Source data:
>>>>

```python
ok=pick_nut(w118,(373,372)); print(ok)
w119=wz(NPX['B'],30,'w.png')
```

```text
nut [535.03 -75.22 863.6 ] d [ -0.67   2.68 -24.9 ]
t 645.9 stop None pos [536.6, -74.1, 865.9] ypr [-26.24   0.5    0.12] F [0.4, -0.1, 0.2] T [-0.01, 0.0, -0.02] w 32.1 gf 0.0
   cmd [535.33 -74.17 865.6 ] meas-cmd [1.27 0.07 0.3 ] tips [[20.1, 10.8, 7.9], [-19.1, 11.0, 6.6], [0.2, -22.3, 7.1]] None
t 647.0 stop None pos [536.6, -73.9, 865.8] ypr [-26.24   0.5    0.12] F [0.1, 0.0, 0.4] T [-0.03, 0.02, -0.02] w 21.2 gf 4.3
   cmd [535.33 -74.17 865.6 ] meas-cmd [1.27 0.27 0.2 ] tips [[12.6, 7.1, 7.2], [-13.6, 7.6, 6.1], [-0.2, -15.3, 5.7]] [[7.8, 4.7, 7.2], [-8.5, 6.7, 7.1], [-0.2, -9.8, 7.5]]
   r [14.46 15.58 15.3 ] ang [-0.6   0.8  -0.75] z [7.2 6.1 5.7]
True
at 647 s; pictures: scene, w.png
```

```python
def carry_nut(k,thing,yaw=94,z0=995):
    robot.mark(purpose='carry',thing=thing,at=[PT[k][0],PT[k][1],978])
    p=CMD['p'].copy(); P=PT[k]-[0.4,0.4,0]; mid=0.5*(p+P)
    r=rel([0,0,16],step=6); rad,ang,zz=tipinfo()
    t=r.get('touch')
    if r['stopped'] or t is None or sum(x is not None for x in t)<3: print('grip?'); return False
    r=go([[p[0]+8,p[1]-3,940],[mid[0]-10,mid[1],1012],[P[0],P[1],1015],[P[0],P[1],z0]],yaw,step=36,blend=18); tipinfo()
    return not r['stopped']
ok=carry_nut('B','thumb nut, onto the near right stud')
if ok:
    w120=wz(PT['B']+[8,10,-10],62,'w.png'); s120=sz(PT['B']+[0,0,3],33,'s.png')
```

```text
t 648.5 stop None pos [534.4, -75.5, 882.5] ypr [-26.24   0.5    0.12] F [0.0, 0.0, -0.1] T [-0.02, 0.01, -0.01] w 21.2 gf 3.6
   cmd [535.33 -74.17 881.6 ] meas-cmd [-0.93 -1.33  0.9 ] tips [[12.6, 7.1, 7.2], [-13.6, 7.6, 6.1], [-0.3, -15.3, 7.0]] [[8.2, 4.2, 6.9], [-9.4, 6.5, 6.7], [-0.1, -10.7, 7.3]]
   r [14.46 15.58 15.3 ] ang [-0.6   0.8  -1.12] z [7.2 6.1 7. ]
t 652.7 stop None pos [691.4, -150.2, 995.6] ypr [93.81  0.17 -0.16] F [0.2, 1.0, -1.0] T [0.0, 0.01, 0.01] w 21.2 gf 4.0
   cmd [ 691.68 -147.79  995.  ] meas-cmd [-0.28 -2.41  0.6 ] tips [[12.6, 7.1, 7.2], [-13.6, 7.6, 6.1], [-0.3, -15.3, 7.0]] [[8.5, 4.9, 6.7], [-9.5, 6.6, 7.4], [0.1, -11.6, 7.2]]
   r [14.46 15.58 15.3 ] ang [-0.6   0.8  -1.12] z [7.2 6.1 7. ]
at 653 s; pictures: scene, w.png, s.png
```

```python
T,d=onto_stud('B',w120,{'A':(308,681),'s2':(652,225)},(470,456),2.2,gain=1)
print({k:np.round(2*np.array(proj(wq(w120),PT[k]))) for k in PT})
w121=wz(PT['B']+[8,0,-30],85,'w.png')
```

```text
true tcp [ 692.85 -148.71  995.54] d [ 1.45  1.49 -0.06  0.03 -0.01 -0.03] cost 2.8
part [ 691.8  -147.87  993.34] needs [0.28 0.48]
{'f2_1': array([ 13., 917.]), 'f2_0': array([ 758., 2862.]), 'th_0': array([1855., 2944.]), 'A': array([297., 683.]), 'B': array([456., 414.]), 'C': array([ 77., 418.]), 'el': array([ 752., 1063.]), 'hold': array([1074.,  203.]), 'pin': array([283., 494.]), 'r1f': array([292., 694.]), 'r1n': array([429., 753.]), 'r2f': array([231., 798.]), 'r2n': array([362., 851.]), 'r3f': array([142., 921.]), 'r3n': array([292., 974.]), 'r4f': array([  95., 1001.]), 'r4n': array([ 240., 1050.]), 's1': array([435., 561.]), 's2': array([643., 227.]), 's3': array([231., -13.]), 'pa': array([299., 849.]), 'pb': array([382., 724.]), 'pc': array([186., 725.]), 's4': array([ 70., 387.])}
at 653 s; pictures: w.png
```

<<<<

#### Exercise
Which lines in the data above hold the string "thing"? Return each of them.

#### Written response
def carry_nut(k,thing,yaw=94,z0=995):
    robot.mark(purpose='carry',thing=thing,at=[PT[k][0],PT[k][1],978])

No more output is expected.